L’art de la mélodie par ADRIANA GONZALEZ, Salle Cortot
À l’occasion du concert anniversaire des 10 ans du label Audax Records et la parution du CD « À deux voix » avec la mezzo-soprano Marina Viotti et le pianiste Iñaki Encina Oyón, la soprano guatémaltèque a transporté l’auditoire avec un bouquet de mélodies signées Robert Dussaut, Hélène Covatti et Isaac Albéniz.
On ne dira jamais assez tout le mérite du travail de défrichage de répertoires oubliés ou méconnus ces dernières décennies, à l’instar de celui entrepris par le label Audax Records depuis maintenant 10 ans, avec 45 albums à son actif. À la salle Cortot, l’ambiance est ce soir festive, avec deux programmes pour ce concert anniversaire, puisés dans deux nouvelles parutions discographiques :
trois sonates en trio de Johann Gottlieb Goldberg (1727-1756) et Wilhelm Friedemann Bach (premier fils de Jean-Sébastien Bach, 1710-1784) par l’Ensemble Diderot (qui célèbre ici son 15e anniversaire, réuni autour de Johannes Pramsohler, premier violon, par ailleurs producteur exécutif et directeur artistique du label), et des mélodies de Robert Dussaut (prix de Rome de 1924, élève de Widor, D’Indy et Büsser), Hélène Covatti (son épouse) et Isaac Albéniz
© P Foster Williams
par la jeune soprano guatémaltèque Adriana González (premier Prix Operalia 2019 ; elle chante actuellement Liù en alternance avec Ermonela Jaho à l’Opéra Bastille) et Iñaki Encina Oyón. Le programme de ce soir est modifié en raison de l’absence de Marina Viotti, souffrante, avec laquelle devait être célébrée la parution d’un nouveau CD « À deux voix ». Un programme intégralement composé d’œuvres méconnues, savamment introduit par les interprètes.

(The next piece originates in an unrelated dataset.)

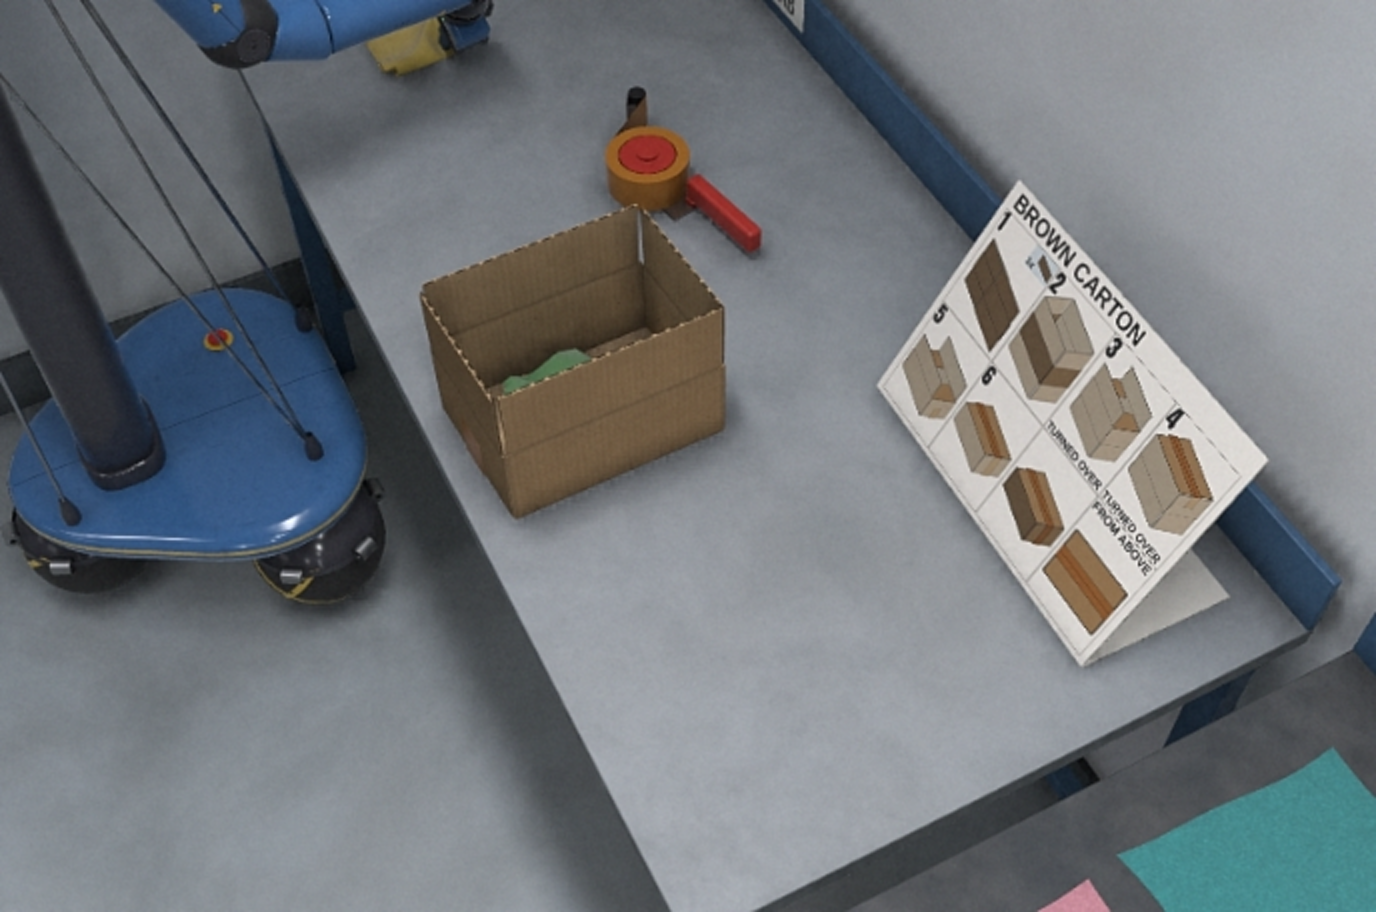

Le quatuor instrumental de l’Ensemble Diderot introduit le concert par une célébration de la forme de la sonate en trio, qu’il porte avec homogénéité et dynamisme. On apprécie une interprétation éclairée et compréhensive des œuvres, sensibles au ton de chaque mouvement, porté avec beaucoup de justesse (continuo imperturbable des passages rythmés, souplesse du phrasé dans les mouvements lents, portés avec beaucoup de souffle). Le raffinement et la délicatesse d’expression sont les maîtres-mots d’un ensemble dont la sobriété et le raffinement dans l’exécution va de pair avec le répertoire incarné.
Après avoir fermé le clavecin et amené le piano au milieu de la scène, Adriana González et Iñaki Encina Oyón s’avancent pour quelques mélodies de Robert Dussaut, Hélène Covatti et Isaac Albéniz. La sonorité ample des premiers accords du piano emplit l’espace de la salle Cortot d’une énergie nouvelle, rejointe bientôt par la voix de la soprano pour « Quand le cœur s’éveille » du Prix de Rome de 1924. D’emblée, la voix remplit l’espace d’un timbre généreux et « plein », le vibrato ample. On est immédiatement frappé par cet aigu sûr, à la fois puissant et légèrement enrobé, et par la verve narrative de la soprano, qui captive du regard l’attention de la salle arquée autour d’elle, incarnant le texte avec une belle intention. Le phrasé est élégant, le son filé dans un legato naturel avec une syllabisation du français très évidente. On apprécie particulièrement cette maîtrise des nuances, avec des piani installant l’auditoire dans la confidence des mélodies, et qui, dans l’intimité de la Salle Cortot, sont du plus bel effet (« Crépuscule », « Tristesse » d’Isaac Albéniz). Dans les dernières mélodies de Dussaut, l’engagement théâtral se gorge d’une intensité dramatique presque scénique (« Adieu », « L’Oracle »), la voix évoluant quant à elle dans un registre opératique, avec une puissance expressive nouvelle. Compagnon fidèle de la chanteuse, avec laquelle il forme la paire, Iñaki Encina Oyón installe tout au long du concert un jeu tout en sobriété, dans la juste mesure, sans effet ni esbroufe. Cultivant un son perlé et chantant, le pianiste offre un cadre idoine au déploiement de la voix, sans hésiter à déployer toute la force expressive de son instrument.
Les artistes de la soirée seront accueillis par un public enthousiaste dans l’atmosphère chaleureuse de la Salle Cortot.
Ensemble Diderot, dir. Johannes Pramsohler
Adriana González, soprano
Iñaki Encina Oyón, piano
Œuvres de Johann Gottlieb Goldberg, Wilhelm Friedemann Bach, Robert Dussaut, Hélène Covatti et Isaac Albéniz.